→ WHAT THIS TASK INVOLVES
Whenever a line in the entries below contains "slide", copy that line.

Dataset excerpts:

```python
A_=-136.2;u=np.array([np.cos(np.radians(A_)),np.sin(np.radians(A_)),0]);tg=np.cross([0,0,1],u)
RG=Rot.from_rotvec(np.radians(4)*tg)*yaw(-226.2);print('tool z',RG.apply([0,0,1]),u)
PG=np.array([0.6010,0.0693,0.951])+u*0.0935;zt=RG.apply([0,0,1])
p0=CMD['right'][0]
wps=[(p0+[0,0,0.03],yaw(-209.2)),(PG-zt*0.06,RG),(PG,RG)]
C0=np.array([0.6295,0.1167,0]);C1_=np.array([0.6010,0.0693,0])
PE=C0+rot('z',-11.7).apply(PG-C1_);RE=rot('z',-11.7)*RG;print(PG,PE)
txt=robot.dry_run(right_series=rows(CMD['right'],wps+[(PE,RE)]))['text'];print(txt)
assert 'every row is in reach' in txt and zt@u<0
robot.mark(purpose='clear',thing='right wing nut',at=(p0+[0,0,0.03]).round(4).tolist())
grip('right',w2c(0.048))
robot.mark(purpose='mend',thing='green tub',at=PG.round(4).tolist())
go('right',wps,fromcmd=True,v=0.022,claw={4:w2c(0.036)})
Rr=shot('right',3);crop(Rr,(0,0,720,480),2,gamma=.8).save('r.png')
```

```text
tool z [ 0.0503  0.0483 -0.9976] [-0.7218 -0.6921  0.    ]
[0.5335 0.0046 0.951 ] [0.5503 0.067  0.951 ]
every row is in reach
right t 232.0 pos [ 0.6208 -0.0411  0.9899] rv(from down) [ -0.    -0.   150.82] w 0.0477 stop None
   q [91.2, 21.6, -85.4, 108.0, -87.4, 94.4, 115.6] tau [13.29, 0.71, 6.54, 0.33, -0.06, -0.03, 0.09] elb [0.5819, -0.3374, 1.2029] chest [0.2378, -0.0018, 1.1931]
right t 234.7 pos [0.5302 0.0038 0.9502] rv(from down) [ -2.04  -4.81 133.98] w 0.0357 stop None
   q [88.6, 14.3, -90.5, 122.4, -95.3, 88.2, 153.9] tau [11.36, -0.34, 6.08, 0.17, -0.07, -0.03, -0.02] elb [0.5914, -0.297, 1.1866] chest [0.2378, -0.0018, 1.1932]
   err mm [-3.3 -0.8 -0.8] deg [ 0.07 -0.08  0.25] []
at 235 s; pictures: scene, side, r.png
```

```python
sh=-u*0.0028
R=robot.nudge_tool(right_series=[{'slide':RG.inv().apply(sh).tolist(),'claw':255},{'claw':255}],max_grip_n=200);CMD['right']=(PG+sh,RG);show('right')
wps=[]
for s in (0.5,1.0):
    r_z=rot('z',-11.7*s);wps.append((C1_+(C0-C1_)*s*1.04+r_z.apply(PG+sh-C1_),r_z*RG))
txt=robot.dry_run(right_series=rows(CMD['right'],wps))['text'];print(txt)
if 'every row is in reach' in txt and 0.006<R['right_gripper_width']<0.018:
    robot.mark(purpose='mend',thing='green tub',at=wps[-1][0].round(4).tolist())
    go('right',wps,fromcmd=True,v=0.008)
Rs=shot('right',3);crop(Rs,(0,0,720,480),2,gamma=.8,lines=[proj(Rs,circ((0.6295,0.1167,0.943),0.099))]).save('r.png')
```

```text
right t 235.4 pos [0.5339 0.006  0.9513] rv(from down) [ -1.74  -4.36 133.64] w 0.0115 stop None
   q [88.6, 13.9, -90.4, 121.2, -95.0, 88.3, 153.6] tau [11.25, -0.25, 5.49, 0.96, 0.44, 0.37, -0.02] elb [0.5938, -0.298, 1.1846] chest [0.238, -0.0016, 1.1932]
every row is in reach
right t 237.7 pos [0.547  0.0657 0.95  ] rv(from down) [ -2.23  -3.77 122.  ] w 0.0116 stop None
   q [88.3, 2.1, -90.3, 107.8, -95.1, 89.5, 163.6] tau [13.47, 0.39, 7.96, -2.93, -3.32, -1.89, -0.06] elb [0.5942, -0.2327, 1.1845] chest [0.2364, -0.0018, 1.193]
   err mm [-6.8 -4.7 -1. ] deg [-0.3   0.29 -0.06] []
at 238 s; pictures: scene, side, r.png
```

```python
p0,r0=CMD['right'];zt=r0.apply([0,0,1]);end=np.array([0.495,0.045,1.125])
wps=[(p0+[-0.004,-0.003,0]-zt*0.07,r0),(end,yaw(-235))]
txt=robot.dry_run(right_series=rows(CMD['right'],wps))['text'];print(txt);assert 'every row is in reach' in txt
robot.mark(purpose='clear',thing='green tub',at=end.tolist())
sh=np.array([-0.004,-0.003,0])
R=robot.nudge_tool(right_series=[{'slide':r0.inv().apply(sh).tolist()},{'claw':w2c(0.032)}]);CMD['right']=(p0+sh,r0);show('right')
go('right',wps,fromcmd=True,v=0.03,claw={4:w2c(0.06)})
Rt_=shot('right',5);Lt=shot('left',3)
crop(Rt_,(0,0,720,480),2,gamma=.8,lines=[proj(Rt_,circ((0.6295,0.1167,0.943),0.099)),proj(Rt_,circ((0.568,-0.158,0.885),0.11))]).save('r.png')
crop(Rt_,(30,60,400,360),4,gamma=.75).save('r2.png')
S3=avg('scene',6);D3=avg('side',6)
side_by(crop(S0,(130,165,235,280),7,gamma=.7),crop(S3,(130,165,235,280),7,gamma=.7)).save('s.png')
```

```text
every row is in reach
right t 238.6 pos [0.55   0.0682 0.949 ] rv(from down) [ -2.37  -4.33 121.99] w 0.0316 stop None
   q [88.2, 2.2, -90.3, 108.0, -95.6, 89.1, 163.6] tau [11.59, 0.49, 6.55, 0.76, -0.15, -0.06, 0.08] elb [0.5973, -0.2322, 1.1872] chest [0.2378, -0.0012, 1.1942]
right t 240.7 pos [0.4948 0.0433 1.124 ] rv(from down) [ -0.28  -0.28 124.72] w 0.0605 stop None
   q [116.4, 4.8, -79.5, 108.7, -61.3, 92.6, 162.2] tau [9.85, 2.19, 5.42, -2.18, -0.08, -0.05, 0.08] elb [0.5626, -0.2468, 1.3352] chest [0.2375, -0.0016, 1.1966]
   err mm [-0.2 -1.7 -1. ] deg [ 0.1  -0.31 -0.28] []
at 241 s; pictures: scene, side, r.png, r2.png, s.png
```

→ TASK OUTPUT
R=robot.nudge_tool(right_series=[{'slide':RG.inv().apply(sh).tolist(),'claw':255},{'claw':255}],max_grip_n=200);CMD['right']=(PG+sh,RG);show('right')
R=robot.nudge_tool(right_series=[{'slide':r0.inv().apply(sh).tolist()},{'claw':w2c(0.032)}]);CMD['right']=(p0+sh,r0);show('right')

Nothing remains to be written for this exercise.